保険料で比較した場合「1日自動車保険」のほとんどは、車両の補償無で500円/日、補償を付けても1,500円/日ほどです。
「ドライバー保険」の、保険料は保険会社やプランによって多少の違いは有りますが、概して21歳以上で約3万円~5万円、21歳未満の人で4万円〜6万円が保険料の設定金額になっています。
「1日自動車保険」は保険料も割安感が高く使い勝手の良い自動車保険ですが、利用回数によっては「ドライバー保険」を選択する事を検討しても良いかも知れません。
例えば、1ヶ月に2回~3回位他人の車を運転するとして、「1日自動車保険」の車両補償付きのプランで1日1,500円の保険料を支払うことで計算してみると、合計で1年間に24回以上利用することになるので保険料の合計は36,000円以上になります。
この保険料であれば、21歳以上の「ドライバー保険」の保険料と大差ないか、もしくは「1日自動車保険」の保険料合計額の方が高くなる可能性もあります。

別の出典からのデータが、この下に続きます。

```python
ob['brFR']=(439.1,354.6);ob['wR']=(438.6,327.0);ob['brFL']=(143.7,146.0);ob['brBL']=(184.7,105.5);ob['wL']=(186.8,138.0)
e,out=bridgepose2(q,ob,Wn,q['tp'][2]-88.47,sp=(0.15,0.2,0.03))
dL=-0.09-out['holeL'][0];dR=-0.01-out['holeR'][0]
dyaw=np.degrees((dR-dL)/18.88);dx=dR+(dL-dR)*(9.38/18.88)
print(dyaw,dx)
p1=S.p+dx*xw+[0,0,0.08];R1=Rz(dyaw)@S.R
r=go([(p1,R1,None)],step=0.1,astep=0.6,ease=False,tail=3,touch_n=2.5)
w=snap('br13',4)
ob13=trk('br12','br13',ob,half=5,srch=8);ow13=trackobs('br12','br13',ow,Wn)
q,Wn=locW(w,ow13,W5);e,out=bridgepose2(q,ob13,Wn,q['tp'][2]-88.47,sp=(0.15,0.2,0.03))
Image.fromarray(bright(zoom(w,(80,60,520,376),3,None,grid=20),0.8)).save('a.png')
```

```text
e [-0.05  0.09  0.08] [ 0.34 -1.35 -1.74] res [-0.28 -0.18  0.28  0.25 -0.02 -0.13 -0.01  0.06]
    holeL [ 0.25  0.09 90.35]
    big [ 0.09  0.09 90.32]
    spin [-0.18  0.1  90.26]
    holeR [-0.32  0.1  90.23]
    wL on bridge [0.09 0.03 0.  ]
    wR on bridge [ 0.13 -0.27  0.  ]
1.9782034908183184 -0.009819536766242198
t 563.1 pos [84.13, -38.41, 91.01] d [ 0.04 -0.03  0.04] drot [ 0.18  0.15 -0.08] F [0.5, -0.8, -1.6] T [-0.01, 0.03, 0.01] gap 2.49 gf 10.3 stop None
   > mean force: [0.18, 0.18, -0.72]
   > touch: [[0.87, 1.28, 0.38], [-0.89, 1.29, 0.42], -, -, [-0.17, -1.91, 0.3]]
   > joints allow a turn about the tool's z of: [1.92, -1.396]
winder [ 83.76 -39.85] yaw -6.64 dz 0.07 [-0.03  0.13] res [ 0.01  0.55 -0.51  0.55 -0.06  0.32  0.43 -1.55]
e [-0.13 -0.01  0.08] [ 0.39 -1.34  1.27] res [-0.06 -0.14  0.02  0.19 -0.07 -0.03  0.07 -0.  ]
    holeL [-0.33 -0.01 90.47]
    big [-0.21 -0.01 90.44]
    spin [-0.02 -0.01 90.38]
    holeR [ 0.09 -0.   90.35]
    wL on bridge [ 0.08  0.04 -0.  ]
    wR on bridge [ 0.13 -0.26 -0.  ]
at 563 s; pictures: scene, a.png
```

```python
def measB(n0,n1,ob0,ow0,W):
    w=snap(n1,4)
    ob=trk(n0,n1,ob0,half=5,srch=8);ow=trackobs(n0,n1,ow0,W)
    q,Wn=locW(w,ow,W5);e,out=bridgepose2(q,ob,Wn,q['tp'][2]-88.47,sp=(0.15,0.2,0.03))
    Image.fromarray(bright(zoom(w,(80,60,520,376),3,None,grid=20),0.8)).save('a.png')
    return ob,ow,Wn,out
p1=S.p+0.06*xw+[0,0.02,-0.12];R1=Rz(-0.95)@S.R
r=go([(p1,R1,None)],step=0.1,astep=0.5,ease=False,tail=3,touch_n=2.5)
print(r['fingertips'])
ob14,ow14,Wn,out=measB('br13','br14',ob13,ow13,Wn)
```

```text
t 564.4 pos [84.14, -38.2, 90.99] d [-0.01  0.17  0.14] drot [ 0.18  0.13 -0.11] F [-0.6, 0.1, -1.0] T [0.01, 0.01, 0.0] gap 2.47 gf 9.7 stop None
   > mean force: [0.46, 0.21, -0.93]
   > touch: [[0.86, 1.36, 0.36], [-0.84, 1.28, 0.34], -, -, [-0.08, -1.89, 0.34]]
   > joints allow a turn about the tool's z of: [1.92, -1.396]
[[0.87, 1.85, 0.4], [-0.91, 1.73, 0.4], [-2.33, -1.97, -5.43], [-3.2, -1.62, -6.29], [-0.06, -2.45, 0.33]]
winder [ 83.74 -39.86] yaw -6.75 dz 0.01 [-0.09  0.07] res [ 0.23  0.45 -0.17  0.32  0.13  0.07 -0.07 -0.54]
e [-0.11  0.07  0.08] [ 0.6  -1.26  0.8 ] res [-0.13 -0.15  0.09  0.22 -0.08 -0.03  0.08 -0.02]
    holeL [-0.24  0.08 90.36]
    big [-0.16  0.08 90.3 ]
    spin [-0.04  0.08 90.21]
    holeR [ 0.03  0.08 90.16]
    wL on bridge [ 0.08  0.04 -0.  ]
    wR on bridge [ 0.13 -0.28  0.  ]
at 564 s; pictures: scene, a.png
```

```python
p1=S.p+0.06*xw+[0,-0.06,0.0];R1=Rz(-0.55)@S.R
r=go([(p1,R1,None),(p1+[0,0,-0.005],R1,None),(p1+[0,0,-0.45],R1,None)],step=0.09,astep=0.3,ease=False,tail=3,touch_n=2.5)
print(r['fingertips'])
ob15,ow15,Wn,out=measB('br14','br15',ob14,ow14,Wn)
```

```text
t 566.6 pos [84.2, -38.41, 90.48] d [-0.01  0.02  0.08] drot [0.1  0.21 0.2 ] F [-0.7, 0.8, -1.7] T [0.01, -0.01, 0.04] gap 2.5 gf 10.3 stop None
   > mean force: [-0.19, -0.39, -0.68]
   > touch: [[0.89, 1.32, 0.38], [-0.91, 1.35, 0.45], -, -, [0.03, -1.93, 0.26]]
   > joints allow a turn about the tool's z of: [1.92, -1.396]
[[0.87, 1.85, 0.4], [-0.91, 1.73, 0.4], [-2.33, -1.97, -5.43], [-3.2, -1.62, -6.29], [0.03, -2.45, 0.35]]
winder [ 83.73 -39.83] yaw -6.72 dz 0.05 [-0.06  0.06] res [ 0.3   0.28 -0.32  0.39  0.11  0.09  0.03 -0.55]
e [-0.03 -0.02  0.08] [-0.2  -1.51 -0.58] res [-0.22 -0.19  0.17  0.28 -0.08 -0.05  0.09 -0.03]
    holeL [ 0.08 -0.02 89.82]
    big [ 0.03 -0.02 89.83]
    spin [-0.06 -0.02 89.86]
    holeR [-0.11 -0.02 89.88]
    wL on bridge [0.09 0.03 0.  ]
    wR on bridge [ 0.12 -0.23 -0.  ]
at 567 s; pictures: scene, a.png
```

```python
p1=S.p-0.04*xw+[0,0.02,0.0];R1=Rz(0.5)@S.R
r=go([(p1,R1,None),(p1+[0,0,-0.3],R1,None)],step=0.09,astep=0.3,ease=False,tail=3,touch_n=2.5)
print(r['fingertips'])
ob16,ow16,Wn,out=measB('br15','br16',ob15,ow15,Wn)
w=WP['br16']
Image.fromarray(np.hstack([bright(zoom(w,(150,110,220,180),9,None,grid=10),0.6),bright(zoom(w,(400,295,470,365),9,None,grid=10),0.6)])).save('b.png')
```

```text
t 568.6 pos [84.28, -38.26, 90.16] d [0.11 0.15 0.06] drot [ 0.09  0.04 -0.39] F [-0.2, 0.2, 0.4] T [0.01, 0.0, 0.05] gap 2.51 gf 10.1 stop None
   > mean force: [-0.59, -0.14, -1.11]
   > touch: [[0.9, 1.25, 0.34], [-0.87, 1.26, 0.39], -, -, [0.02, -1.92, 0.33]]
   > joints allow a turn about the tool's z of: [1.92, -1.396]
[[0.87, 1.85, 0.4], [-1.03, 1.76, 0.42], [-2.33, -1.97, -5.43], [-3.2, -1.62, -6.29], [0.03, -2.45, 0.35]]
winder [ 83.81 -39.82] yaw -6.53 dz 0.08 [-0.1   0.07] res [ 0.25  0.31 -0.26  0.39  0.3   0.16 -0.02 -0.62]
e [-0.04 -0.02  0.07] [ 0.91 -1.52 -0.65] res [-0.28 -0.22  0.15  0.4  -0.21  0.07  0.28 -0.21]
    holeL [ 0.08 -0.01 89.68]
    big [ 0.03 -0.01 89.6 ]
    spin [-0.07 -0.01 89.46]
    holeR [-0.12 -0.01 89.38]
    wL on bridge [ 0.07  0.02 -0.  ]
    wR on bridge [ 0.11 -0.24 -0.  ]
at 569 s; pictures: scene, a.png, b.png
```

利用の回数によって違ってきますので、家族の車や友人の車を運転する回数が多い人は「1日自動車保険」の保険料合計額の方が高くなる可能性もあります。
|「ドライバー保険」と「1日自動車保険」の申し込みは?
保険の契約について、「ドライバー保険」はインターネットからでも簡単に申し込みできるので必要になった場合はすぐに加入が可能になります。
「1日自動車保険」もコンビニやスマホから簡単に加入が出来ますが、車両補償の特約を付保する場合は当日中の手続きでは加入はできません。
車両補償付のプランは事前の登録が必要になっており、利用開始日が事前登録した日から7日以上の期間が必要になるという制約も有ります。
「1日自動車保険」の補償期間は、申し込み時間によっては2日分の保険料が必要になる商品もありましたが、現在は24時間単位になっていますので保険会社によって、補償期間の長さに違いは無くなりました。
保険料を安く抑えたい補償内容を充実させたい等、個人の必要性に合わせたプランや特約を選択できる様に、各保険会社の特徴をしっかりと調べておくことが必要でしょう。